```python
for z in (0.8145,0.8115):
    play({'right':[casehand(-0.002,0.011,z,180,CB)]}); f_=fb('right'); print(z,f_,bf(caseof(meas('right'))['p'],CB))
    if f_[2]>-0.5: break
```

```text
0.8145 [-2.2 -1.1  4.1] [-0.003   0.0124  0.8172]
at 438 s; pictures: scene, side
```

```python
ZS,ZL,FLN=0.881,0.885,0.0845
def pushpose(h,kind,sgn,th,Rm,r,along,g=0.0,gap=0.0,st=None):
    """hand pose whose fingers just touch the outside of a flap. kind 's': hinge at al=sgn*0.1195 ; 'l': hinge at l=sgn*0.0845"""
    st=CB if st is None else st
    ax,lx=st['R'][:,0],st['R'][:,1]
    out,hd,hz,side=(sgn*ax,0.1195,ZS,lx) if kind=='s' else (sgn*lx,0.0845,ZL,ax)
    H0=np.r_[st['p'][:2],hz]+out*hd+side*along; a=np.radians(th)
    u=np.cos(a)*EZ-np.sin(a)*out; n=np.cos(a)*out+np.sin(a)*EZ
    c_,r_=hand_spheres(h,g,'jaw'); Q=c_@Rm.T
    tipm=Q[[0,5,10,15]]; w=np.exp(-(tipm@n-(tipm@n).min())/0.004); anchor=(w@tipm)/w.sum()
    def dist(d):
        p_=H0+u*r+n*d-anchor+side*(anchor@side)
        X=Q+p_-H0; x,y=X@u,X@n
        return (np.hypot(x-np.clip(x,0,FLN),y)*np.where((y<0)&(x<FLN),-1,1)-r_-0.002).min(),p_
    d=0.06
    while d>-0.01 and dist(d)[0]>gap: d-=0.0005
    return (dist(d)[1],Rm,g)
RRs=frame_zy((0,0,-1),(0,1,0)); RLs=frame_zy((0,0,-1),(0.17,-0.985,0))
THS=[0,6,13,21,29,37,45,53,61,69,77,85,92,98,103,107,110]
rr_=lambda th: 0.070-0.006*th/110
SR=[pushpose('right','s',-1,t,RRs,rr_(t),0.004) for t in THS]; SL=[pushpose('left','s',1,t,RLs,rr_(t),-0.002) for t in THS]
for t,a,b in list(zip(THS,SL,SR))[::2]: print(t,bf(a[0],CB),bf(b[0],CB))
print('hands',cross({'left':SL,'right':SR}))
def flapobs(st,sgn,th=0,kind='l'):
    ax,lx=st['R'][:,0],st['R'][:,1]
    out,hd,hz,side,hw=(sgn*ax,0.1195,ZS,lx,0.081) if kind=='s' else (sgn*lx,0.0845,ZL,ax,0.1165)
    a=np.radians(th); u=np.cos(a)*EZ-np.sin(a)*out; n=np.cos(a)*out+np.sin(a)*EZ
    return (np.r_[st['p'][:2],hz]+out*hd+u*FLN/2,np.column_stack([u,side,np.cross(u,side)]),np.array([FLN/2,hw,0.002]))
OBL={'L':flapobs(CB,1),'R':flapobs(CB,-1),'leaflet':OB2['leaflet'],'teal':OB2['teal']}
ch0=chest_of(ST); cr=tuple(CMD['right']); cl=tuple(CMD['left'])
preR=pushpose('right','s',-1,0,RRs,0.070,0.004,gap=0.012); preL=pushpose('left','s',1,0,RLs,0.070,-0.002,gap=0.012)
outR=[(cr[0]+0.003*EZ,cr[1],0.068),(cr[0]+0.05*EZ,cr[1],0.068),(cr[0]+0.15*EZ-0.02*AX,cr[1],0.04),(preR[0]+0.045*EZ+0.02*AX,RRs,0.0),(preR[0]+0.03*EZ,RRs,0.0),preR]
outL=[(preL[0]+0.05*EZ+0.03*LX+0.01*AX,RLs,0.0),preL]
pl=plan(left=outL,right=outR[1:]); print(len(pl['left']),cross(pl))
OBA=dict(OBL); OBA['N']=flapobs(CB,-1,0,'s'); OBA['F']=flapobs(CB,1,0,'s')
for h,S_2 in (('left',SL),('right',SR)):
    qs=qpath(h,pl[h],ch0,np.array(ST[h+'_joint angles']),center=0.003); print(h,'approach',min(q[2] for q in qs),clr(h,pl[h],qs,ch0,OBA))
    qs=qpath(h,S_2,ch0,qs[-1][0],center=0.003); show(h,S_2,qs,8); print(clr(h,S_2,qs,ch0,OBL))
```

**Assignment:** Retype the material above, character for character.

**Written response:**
```python
for z in (0.8145,0.8115):
    play({'right':[casehand(-0.002,0.011,z,180,CB)]}); f_=fb('right'); print(z,f_,bf(caseof(meas('right'))['p'],CB))
    if f_[2]>-0.5: break
```

```text
0.8145 [-2.2 -1.1  4.1] [-0.003   0.0124  0.8172]
at 438 s; pictures: scene, side
```

```python
ZS,ZL,FLN=0.881,0.885,0.0845
def pushpose(h,kind,sgn,th,Rm,r,along,g=0.0,gap=0.0,st=None):
    """hand pose whose fingers just touch the outside of a flap. kind 's': hinge at al=sgn*0.1195 ; 'l': hinge at l=sgn*0.0845"""
    st=CB if st is None else st
    ax,lx=st['R'][:,0],st['R'][:,1]
    out,hd,hz,side=(sgn*ax,0.1195,ZS,lx) if kind=='s' else (sgn*lx,0.0845,ZL,ax)
    H0=np.r_[st['p'][:2],hz]+out*hd+side*along; a=np.radians(th)
    u=np.cos(a)*EZ-np.sin(a)*out; n=np.cos(a)*out+np.sin(a)*EZ
    c_,r_=hand_spheres(h,g,'jaw'); Q=c_@Rm.T
    tipm=Q[[0,5,10,15]]; w=np.exp(-(tipm@n-(tipm@n).min())/0.004); anchor=(w@tipm)/w.sum()
    def dist(d):
        p_=H0+u*r+n*d-anchor+side*(anchor@side)
        X=Q+p_-H0; x,y=X@u,X@n
        return (np.hypot(x-np.clip(x,0,FLN),y)*np.where((y<0)&(x<FLN),-1,1)-r_-0.002).min(),p_
    d=0.06
    while d>-0.01 and dist(d)[0]>gap: d-=0.0005
    return (dist(d)[1],Rm,g)
RRs=frame_zy((0,0,-1),(0,1,0)); RLs=frame_zy((0,0,-1),(0.17,-0.985,0))
THS=[0,6,13,21,29,37,45,53,61,69,77,85,92,98,103,107,110]
rr_=lambda th: 0.070-0.006*th/110
SR=[pushpose('right','s',-1,t,RRs,rr_(t),0.004) for t in THS]; SL=[pushpose('left','s',1,t,RLs,rr_(t),-0.002) for t in THS]
for t,a,b in list(zip(THS,SL,SR))[::2]: print(t,bf(a[0],CB),bf(b[0],CB))
print('hands',cross({'left':SL,'right':SR}))
def flapobs(st,sgn,th=0,kind='l'):
    ax,lx=st['R'][:,0],st['R'][:,1]
    out,hd,hz,side,hw=(sgn*ax,0.1195,ZS,lx,0.081) if kind=='s' else (sgn*lx,0.0845,ZL,ax,0.1165)
    a=np.radians(th); u=np.cos(a)*EZ-np.sin(a)*out; n=np.cos(a)*out+np.sin(a)*EZ
    return (np.r_[st['p'][:2],hz]+out*hd+u*FLN/2,np.column_stack([u,side,np.cross(u,side)]),np.array([FLN/2,hw,0.002]))
OBL={'L':flapobs(CB,1),'R':flapobs(CB,-1),'leaflet':OB2['leaflet'],'teal':OB2['teal']}
ch0=chest_of(ST); cr=tuple(CMD['right']); cl=tuple(CMD['left'])
preR=pushpose('right','s',-1,0,RRs,0.070,0.004,gap=0.012); preL=pushpose('left','s',1,0,RLs,0.070,-0.002,gap=0.012)
outR=[(cr[0]+0.003*EZ,cr[1],0.068),(cr[0]+0.05*EZ,cr[1],0.068),(cr[0]+0.15*EZ-0.02*AX,cr[1],0.04),(preR[0]+0.045*EZ+0.02*AX,RRs,0.0),(preR[0]+0.03*EZ,RRs,0.0),preR]
outL=[(preL[0]+0.05*EZ+0.03*LX+0.01*AX,RLs,0.0),preL]
pl=plan(left=outL,right=outR[1:]); print(len(pl['left']),cross(pl))
OBA=dict(OBL); OBA['N']=flapobs(CB,-1,0,'s'); OBA['F']=flapobs(CB,1,0,'s')
for h,S_2 in (('left',SL),('right',SR)):
    qs=qpath(h,pl[h],ch0,np.array(ST[h+'_joint angles']),center=0.003); print(h,'approach',min(q[2] for q in qs),clr(h,pl[h],qs,ch0,OBA))
    qs=qpath(h,S_2,ch0,qs[-1][0],center=0.003); show(h,S_2,qs,8); print(clr(h,S_2,qs,ch0,OBL))
```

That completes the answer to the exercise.